- Born: 1969 (age 56–57) Birmingham, England
- Education: University of Essex University of York
- Occupations: Affiliate Scientist at Washington National Primate Research Center Research Director at Johnson Center for Child Health and Development
- Scientific career
- Thesis: Energy metabolism of the trophectoderm and inner cell mass of the mouse blastocyst. (1993)

= Laura Hewitson =

British primatologist (born 1969)

Laura Charlotte Hewitson is a British-born primate researcher noted for her work in the fields of reproductive biology and behavior. She is an affiliate scientist at the Washington National Primate Research Center (WaNPRC) and an adjunct associate professor of psychiatry at the University of Texas Southwestern Medical Center. Additionally, she is the Research Director of the Johnson Center for Child Health and Development in Austin, Texas. Hewitson was a staff scientist at Oregon Health Sciences University from 1997 to 2001. From 2002 to 2010 she was an associate professor of obstetrics, gynecology and reproductive sciences at the University of Pittsburgh School of Medicine and a member of the Magee-Women's Research Institute and Foundation (MWRI&F) in Pittsburgh, Pennsylvania.

== Education ==
In 1990, Hewitson graduated with honors in biology from the University of Essex. She earned her PhD in biological sciences at the University of York, England, and later moved to the United States in 1994 to pursue postdoctoral training at the University of Wisconsin-Madison.

== Research ==
Hewitson's research has primarily focused on embryo metabolism, cytoskeletal dynamics, centrosome abnormalities during fertilization, assisted reproductive technology (ART) in non-human primates and infant primate neonatal development.

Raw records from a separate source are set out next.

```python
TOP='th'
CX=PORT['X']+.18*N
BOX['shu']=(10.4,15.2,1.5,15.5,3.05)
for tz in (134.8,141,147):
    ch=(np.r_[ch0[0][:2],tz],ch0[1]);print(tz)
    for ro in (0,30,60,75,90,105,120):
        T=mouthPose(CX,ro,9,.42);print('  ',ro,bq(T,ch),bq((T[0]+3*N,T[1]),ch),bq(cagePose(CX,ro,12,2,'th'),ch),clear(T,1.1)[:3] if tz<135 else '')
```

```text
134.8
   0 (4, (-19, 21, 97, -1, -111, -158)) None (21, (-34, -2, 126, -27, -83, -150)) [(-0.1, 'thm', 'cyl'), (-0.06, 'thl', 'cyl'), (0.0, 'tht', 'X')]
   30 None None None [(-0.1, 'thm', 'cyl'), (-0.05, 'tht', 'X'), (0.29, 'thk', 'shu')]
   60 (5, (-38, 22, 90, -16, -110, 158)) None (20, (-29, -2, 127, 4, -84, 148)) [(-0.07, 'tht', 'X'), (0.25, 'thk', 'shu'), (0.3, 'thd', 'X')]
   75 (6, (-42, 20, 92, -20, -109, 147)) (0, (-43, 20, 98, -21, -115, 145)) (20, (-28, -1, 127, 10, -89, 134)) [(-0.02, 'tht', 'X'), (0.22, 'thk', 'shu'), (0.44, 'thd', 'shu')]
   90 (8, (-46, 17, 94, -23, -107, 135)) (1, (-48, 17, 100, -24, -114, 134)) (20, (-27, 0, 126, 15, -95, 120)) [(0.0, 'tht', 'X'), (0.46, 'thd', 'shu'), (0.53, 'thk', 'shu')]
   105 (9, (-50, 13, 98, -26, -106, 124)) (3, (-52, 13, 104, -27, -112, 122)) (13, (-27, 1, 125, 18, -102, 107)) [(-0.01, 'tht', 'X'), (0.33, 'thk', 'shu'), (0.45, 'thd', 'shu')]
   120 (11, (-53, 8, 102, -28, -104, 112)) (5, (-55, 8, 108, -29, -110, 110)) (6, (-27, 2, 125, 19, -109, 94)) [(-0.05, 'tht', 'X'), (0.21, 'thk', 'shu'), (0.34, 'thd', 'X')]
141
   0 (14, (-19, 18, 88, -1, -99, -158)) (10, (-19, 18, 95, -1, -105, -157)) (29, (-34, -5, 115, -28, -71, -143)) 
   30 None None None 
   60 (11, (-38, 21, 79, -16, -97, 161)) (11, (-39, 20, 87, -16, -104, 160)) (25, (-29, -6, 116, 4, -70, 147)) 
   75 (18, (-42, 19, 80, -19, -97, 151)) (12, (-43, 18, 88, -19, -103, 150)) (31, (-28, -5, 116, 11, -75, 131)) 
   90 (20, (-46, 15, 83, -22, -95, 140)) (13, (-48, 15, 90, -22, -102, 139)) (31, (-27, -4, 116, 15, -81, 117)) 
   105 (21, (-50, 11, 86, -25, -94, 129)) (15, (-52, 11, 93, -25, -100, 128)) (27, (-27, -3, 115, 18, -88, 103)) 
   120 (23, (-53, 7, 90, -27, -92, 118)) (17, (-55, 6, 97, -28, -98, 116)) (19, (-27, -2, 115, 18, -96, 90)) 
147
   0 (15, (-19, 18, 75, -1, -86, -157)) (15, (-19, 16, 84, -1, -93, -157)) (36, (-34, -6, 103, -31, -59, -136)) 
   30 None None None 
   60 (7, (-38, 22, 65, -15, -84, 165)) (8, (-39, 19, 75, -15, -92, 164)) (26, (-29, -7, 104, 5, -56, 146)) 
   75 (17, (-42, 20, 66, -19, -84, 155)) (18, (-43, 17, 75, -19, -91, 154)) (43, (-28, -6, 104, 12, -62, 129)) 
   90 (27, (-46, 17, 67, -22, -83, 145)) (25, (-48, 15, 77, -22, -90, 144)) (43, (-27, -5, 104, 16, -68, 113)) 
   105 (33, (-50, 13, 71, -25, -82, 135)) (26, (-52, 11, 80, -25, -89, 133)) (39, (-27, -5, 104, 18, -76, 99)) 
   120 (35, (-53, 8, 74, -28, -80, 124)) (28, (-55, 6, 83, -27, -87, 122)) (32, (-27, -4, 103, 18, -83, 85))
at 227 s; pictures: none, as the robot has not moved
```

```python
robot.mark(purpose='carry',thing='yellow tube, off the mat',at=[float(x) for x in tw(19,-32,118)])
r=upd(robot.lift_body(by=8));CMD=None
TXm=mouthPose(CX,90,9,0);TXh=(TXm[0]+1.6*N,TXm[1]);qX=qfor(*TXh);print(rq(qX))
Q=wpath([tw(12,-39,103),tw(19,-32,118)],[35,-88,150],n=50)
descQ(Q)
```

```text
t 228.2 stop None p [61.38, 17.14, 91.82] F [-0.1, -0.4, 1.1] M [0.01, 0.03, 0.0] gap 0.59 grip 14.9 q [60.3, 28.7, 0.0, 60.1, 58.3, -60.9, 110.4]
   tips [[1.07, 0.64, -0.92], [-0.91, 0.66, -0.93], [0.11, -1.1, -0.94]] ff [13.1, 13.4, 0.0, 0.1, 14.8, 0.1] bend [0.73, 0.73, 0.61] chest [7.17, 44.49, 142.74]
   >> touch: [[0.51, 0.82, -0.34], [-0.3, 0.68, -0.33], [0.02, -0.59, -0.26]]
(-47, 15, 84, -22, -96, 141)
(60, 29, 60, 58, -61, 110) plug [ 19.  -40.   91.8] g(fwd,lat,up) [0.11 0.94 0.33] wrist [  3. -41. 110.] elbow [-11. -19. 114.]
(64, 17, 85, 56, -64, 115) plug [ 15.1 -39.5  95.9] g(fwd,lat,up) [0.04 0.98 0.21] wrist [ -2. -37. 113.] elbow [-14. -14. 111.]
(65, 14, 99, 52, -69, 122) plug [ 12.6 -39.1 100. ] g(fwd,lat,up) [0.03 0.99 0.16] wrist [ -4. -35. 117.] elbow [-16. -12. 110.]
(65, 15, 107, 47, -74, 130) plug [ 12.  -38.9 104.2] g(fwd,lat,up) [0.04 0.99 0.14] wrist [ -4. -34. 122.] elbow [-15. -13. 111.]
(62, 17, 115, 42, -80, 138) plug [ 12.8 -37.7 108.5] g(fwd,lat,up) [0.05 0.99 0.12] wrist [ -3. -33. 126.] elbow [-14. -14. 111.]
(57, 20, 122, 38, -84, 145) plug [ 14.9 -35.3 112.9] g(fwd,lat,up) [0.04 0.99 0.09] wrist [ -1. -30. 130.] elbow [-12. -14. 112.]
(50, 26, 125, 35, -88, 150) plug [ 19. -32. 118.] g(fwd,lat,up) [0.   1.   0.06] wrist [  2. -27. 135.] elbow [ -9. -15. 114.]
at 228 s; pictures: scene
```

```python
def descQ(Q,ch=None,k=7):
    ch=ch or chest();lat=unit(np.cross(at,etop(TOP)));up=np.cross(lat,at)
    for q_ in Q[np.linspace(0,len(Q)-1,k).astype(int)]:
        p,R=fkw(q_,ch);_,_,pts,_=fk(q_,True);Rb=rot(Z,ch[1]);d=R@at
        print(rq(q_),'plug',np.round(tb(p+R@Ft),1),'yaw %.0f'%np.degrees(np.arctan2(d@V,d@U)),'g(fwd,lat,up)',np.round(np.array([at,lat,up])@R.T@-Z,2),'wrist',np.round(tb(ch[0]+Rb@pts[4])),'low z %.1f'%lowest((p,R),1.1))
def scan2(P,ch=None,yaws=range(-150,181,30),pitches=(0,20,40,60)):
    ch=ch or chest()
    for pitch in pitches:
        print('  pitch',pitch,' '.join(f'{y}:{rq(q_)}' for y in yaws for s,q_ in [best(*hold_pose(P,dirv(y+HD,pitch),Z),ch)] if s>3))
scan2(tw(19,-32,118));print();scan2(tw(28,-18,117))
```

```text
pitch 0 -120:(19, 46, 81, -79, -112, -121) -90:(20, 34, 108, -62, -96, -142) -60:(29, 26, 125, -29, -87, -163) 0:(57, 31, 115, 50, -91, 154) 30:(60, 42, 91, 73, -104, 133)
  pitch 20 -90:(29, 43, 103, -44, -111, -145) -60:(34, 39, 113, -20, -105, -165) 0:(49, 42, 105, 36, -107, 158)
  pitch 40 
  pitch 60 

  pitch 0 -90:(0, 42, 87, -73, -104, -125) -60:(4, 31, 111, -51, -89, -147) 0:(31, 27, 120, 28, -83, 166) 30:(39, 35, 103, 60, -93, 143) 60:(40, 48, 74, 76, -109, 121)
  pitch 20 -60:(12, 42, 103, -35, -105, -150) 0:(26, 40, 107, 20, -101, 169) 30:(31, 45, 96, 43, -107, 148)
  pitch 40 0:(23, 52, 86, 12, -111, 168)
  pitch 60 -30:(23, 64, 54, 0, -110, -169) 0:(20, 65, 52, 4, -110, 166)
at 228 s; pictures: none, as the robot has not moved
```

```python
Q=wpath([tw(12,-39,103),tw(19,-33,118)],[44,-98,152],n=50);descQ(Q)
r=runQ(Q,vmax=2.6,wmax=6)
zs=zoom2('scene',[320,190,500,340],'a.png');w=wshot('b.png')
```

More recently, Hewitson's research has focused on understanding genetic and environmental influences that lead to adverse pregnancy outcomes, with special emphasis on autism spectrum disorders (ASD). Her research has been funded through the National Institutes of Health, as well as private foundations.

Hewitson's work on primate fertilization examined the role of the centrosome during assisted reproduction and identified unique check-points during the first cell cycle. She also explored the safety of new methods of assisted reproduction by producing infant primates by ART to follow their early development and behavior (see Selected Publications).

Hewitson's more recent research has focused on the study of genetic versus epigenetic (environmental) causes of neurodevelopmental disorders. While at the University of Pittsburgh she researched the possible connection between pediatric vaccines and behavior and presented some of this research at the International Meeting for Autism Research (IMFAR) in 2008 and the Neurobehavioral Teratology Society (NBTS) meeting in 2011. She is now continuing this research with colleagues at the WaNPRC. Hewitson is also collaborating with colleagues at the University of Texas Southwestern Medical School to identify blood biomarkers for autism. With funding from the Simons Foundation Autism Research Initiative and the Department of Defense Congressionally Directed Medical Research Program (CDMRP),

== Awards and achievements ==
In 2010, Hewitson was the recipient of the Invisible Disabilities Association Honors Research Award for her research in autism.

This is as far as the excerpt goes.